Yes, we got a flat tire from a fork in the road.

My girl has taken a fair bit of ribbing for being the one who was driving when it happened, but I take away two things from this particular detail.  First, if she hadn’t been driving, we wouldn’t have noticed the tire when we did.  We had stopped on the side of the rural road we were on, to switch drivers, so my hubby could drive the rest of the way, and in walking around the back of the car to take over driving, he noticed the tire problem.  If he hadn’t, we would have been on the highway when we realized.

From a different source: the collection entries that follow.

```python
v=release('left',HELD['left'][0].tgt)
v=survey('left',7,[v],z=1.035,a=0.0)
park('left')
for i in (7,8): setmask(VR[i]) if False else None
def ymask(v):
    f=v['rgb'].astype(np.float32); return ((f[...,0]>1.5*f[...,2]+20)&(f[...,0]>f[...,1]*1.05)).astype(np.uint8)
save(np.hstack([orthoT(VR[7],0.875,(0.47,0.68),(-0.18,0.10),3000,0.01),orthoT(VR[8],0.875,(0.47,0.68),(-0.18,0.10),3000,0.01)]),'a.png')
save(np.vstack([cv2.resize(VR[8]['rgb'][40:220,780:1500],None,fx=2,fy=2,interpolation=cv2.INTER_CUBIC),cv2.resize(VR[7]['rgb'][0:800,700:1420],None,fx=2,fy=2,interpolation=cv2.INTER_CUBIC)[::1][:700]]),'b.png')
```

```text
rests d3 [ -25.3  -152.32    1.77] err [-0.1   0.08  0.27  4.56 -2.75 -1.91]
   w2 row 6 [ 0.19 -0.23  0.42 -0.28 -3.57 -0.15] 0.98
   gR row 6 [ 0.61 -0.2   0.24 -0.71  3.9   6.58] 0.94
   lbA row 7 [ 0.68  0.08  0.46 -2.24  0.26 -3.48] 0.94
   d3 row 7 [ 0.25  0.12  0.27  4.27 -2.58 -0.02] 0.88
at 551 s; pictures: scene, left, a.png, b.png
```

The other lesson for me was about people who have teased my daughter about “allowing” it to happen.  “Why weren’t you paying attention?” they’ve said, or, “You know, you’re supposed to go around things in the road…”

All good-naturedly, of course, and my girl is rolling her eyes and laughing along.  She knows the important truth:  that anyone could have been driving when we ran over that fork.  It’s possible that a more experienced driver might have noticed and gone around it, but it’s also possible that on that one-lane road, with not much shoulder, and with all the chatting and laughing in the car, we were destined.

There were four licensed drivers in that car, and though my daughter was the one who’d been behind the wheel at the time, we all knew this:  There but for the grace of God, go I.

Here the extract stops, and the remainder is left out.